Je réfléchis à ce qui précède. Je suis un peu en train de vous la faire à la 1984. C’est un problème. La société (appelons-ça comme ça) dans laquelle je vis m’impose-t-elle réellement cet évitement ? Ou bien est-ce un effet de ma lâcheté (que je veux toujours réellement sous-estimer quoique je sache que son aveu public doive in fine ressortir à la coquetterie littéraire) ? Mettons, moitié-moitié (mais déjà je sens bien que je prête beaucoup à la société ; d’un autre côté, on ne prête qu’aux riches et ce on n’empêche pas que cela soit vrai des pauvres, désormais).
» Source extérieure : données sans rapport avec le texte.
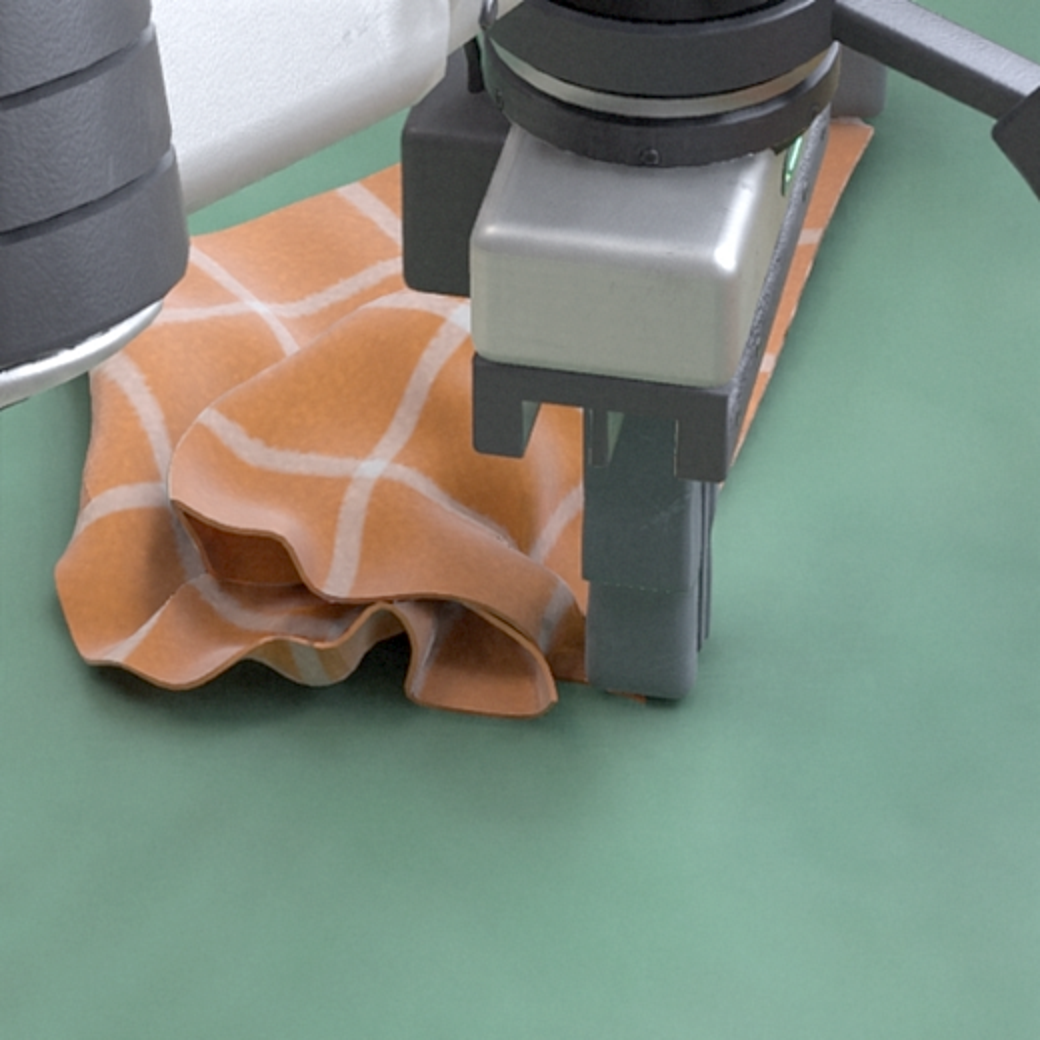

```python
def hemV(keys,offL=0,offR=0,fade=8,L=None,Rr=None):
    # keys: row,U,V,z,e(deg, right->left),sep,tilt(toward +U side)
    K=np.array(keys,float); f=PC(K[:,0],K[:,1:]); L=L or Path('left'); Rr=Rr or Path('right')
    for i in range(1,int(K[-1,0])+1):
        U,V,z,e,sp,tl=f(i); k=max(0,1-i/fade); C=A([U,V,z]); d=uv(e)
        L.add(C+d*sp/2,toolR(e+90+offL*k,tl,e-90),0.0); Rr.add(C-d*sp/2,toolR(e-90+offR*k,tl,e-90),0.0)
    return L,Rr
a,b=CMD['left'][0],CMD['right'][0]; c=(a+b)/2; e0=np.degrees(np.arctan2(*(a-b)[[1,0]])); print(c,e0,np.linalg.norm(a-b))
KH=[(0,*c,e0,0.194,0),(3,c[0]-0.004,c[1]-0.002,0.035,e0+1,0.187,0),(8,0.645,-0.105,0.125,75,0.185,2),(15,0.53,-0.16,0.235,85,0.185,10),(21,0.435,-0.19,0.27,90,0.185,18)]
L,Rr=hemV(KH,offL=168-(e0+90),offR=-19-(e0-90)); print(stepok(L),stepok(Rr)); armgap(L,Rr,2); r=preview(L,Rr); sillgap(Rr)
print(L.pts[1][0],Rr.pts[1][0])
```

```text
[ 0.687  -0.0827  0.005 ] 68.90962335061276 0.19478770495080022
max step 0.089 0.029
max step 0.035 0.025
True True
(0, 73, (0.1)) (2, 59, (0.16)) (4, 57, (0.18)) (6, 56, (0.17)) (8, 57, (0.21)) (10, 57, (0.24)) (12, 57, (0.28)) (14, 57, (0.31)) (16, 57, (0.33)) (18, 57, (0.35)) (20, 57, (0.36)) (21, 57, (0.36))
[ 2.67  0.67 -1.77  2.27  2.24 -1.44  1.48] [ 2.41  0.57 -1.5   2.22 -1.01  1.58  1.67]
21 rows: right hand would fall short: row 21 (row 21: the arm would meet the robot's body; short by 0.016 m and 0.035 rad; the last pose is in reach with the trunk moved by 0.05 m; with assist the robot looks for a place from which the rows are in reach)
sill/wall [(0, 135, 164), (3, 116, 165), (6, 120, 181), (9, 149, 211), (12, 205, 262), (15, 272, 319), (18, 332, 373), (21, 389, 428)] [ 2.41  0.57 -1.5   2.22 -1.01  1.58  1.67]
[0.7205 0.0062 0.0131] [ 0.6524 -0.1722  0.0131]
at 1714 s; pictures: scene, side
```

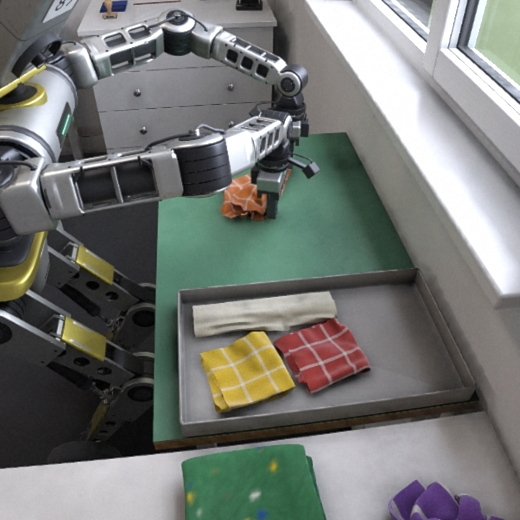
Je dirais plus volontiers les choses (notez que je ne dis toujours pas lesquelles) si les dire ne devait pas avoir de conséquences réelles ; et si ces conséquences n’étaient pas telles que je ne dusse les craindre (mais peut-être veux-je seulement croire cela). Formulé d’une manière aussi franche que retorse, cela donne : S’il est vrai que la vérité rend libre, je dois convenir alors ne l’être pas. Ce qui est essentiellement mon fait, d’ailleurs. Comme ce n’est évidemment pas très agréable, et que ce que j’écris ici est destiné à être lu par des gens, dans le meilleur des cas, que je ne connais pas, il est préférable que je rejette la responsabilité sur la société (c’est un calcul au moins double, propice à toutes ambiguïtés). Et je finis d’un mauvais rire : Quelle heure est-il, déjà ?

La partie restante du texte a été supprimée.